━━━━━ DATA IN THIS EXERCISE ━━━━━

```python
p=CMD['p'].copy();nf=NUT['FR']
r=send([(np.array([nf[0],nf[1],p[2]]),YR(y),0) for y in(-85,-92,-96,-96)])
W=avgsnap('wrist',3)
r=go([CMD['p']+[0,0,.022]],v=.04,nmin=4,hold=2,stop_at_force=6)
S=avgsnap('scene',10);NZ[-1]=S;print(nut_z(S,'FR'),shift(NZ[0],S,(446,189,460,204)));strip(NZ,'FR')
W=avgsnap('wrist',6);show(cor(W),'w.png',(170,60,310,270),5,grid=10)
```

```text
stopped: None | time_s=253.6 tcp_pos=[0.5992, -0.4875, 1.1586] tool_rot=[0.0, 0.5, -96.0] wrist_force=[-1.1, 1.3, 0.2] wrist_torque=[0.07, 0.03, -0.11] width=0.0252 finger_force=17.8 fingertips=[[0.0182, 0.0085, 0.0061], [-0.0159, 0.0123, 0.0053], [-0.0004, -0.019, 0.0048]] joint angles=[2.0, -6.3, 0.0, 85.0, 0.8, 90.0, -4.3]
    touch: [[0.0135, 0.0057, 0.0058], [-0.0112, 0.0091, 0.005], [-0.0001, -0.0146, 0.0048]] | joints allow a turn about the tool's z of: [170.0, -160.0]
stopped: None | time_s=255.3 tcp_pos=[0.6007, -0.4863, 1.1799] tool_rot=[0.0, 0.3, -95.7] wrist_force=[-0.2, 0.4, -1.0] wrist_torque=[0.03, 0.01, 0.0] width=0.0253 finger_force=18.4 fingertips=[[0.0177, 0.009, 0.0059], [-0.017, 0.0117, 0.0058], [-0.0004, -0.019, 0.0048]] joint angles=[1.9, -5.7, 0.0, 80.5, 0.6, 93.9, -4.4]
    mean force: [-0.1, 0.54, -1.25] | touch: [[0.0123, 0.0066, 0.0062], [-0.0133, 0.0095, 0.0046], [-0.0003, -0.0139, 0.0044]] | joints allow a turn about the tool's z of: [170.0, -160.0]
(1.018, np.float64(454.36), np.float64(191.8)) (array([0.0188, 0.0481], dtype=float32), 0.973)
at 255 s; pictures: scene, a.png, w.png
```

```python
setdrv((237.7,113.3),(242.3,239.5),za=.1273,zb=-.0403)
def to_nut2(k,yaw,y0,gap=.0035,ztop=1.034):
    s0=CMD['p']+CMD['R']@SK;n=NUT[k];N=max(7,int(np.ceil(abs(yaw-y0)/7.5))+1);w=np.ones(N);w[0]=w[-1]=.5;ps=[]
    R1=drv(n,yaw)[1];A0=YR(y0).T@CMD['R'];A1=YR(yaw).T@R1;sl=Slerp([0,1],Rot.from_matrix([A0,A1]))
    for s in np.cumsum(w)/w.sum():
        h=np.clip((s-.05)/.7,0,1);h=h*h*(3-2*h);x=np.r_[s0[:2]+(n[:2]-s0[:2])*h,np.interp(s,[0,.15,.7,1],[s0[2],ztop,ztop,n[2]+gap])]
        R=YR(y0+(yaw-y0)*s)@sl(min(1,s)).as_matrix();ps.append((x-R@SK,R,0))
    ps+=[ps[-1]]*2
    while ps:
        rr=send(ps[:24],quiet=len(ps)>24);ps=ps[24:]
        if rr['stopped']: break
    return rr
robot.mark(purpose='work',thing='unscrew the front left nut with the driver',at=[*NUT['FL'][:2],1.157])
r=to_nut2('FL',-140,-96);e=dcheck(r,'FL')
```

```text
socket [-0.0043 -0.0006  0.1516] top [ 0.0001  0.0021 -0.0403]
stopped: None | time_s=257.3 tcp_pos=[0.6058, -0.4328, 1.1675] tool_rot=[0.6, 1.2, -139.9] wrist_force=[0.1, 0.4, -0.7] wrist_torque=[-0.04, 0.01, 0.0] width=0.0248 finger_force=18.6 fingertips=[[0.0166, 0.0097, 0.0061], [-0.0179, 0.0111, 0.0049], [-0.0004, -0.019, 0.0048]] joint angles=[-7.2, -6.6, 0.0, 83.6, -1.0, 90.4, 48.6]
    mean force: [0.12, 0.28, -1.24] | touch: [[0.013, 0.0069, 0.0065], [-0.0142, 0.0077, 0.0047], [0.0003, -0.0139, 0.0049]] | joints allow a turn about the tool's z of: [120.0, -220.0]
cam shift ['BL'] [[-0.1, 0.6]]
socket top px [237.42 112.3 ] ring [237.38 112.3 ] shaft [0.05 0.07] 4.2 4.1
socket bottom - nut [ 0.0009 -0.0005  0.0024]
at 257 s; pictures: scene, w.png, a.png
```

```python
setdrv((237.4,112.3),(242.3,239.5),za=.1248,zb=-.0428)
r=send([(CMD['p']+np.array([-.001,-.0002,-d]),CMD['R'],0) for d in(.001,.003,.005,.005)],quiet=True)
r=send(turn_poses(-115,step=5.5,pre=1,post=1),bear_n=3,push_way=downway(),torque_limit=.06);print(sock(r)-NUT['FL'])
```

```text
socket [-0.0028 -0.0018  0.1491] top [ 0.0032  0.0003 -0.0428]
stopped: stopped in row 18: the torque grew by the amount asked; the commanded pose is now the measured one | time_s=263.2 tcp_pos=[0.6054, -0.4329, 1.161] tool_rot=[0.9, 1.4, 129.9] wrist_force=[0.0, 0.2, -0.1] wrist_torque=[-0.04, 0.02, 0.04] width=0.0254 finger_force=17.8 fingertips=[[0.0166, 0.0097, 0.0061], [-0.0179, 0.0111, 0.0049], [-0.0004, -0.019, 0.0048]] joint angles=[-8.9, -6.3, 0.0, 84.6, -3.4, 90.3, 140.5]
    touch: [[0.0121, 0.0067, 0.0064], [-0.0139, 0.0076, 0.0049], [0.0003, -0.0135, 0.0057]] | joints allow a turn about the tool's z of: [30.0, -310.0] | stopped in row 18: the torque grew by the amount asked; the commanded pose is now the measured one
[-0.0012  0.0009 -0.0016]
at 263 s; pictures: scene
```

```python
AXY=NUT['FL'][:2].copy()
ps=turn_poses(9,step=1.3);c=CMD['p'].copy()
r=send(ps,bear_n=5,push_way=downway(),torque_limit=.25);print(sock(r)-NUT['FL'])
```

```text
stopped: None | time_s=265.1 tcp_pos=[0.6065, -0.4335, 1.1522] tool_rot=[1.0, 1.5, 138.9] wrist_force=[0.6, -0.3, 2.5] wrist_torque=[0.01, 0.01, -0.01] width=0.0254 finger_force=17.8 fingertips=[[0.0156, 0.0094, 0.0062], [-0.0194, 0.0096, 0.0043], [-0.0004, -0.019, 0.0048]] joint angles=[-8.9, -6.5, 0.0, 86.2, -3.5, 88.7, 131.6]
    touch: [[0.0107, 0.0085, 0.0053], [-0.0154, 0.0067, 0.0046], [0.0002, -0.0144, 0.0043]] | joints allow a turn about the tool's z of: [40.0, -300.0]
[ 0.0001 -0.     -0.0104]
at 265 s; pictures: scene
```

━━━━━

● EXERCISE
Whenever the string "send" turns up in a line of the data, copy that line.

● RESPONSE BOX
r=send([(np.array([nf[0],nf[1],p[2]]),YR(y),0) for y in(-85,-92,-96,-96)])
        rr=send(ps[:24],quiet=len(ps)>24);ps=ps[24:]
r=send([(CMD['p']+np.array([-.001,-.0002,-d]),CMD['R'],0) for d in(.001,.003,.005,.005)],quiet=True)
r=send(turn_poses(-115,step=5.5,pre=1,post=1),bear_n=3,push_way=downway(),torque_limit=.06);print(sock(r)-NUT['FL'])
r=send(ps,bear_n=5,push_way=downway(),torque_limit=.25);print(sock(r)-NUT['FL'])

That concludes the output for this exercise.